January 19: Scott launches the seventh and final version of Scott's Home Page, which has been his web presence from the very beginning but is increasingly irrelevant now that the site exists at celebritygoogame.com and each section has its own unique design. Now reduced to a bio about Scott, a photo of him with his bald head, and a list of links to the other pages on his site, Scott keeps this version live for a little over a year before he finally accepts that there is no place for his home page in his evolving web complex. When it disappears, it would be the last time the site contains any content specifically written about its webmaster for another four years.

Smash

April 16: Scott's passing pop-culture interests have inspired content on the site before, like pages about Nintendo 64 and Taco Bell in the site's first year, but this time he gets literal about his obsessions, by creating a page called Obsessions within Tragic Comedy. It lists the movies, books, TV shows, video games, musical albums, and other cultural content that he's currently enjoying. The plain white page simply shows their cover images, each one linked to the item's listing on Amazon.com. The first item is Super Smash Bros. Melee, a game that Scott has been playing extensively with friends that spring. The page survives through several iterations of the site, eventually becoming a feature in Exquisite Corpse where other bloggers could upload their own obsessions. Scott even utilizes an API so that Netflix subscribers can make the page automatically display what DVDs they currently have at home. Eventually people forget to add new items to the page, it falls into disuse, and Scott takes it offline, but the idea of sharing current pop-culture obsessions survives years later in site features like Song Crush.

Inferno

July 16: Since Tragic Comedy has become much more of a forum than a journal, Scott decides to switch to software designed for just that: XMBForums, a software package provided by his web host. Re-launched with a fiery logo, the new forum is a flop, as only Lori Lancaster and Anna Gregoline begin new discussions and several members complain of the technology just plain not working. Knowing that the software is doomed, Scott tolerates a troll for the only time in the site's history, allowing Erik Nelson to start flame wars with other members under the alias Jim Stevens, in particular annoying Jackie Mason. Within four days Scott reverts back to Graymatter, but this time the blogging software is buggy and unreliable, and Scott is at a loss to fix it. He knows the time has come up for a custom-written PHP version of the forum, and hires Matthew Preston to get to work on one.

Tabloid

August 3: Since his Matrix game renewed his interest in RPGs, Scott uses the hobby to find friends at his new home in Florida. Within a few months, he has kicked off a new game called The Weekly Curiosity, in which John Gunter, John R. Edwards, Tom Bruser, John & Edee Viola, and others (including guests Kelly Lee and Matthew Preston) play reporters at a tabloid newspaper of the weird like Weekly World News.
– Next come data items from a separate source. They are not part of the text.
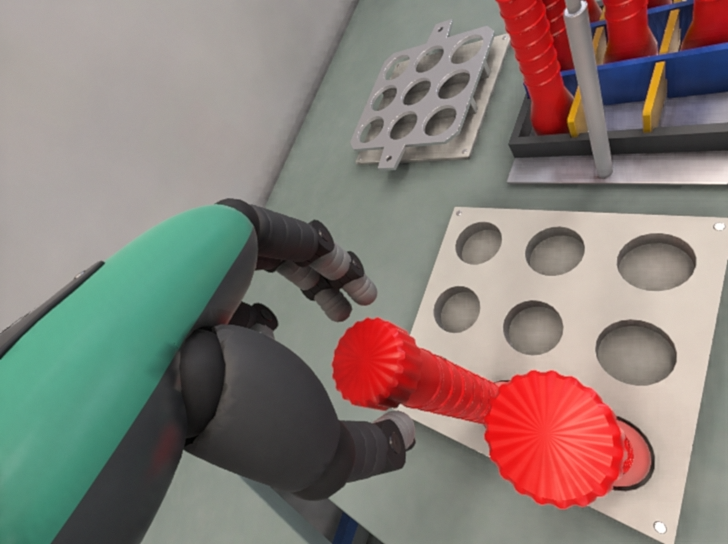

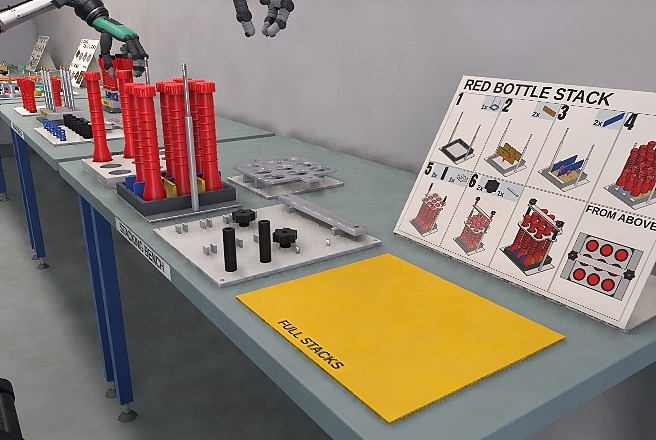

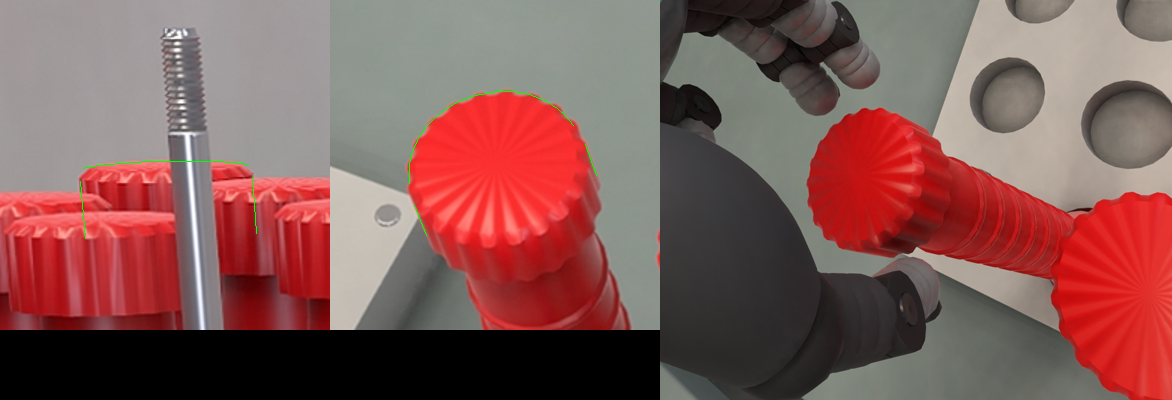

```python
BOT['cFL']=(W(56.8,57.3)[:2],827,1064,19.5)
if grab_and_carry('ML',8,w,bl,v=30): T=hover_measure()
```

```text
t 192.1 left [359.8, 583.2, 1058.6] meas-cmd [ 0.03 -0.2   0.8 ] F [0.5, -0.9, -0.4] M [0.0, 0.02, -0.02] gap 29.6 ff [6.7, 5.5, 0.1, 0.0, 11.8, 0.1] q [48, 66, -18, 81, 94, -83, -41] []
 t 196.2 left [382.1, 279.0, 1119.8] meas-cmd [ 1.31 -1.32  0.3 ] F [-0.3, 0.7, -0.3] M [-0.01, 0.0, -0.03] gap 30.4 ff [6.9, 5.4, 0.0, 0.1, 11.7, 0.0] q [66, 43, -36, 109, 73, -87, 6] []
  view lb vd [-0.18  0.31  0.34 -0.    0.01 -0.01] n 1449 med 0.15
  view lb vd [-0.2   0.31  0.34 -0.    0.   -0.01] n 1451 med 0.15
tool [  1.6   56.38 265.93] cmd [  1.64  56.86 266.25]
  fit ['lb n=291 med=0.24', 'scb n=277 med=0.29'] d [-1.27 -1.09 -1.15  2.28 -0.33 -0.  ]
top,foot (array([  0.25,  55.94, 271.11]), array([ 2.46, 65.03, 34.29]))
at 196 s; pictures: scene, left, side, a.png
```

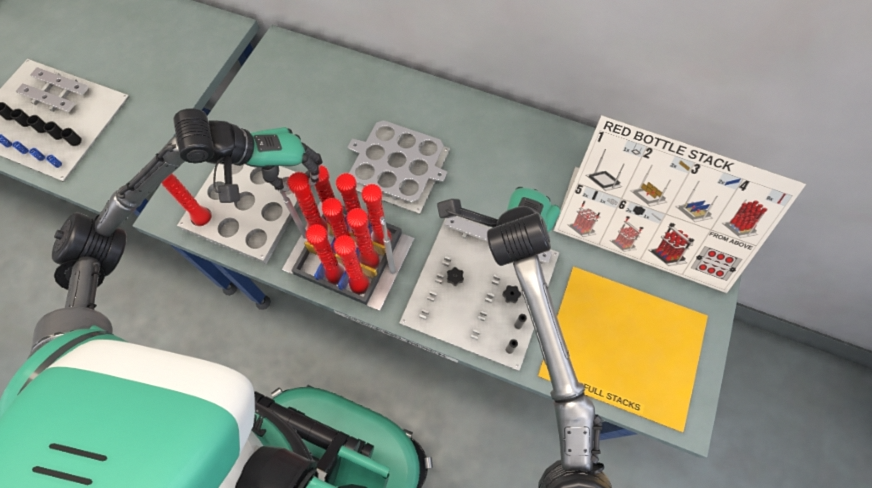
The oddball game enjoys a good two-year run, driven in part by the web site, which is formatted as if it's the official site of the newspaper and presents character and adventure details canonically. One feature even lets visitors submit questions to the TWC reporters to answer in-character.

Dynamic

October 17: For the first time, the site becomes a self-sustaining entity independent of Scott, when he pays Matthew Preston $500 to code a PHP-driven new site for him. Now when members submit forms the site handles their content themselves, and it's capable of publishing updates on a timed schedule, without necessary involvement from Scott. Each section of the site gets a new look, and Scott gains a powerful admin to control the whole thing. Matthew more than earns his paycheck when Scott requests round after round of changes after it publishes, a fate Scott karmically suffers himself when he builds sites for a living a few years later. Scott studies Matthew's code and begins to learn it on his own.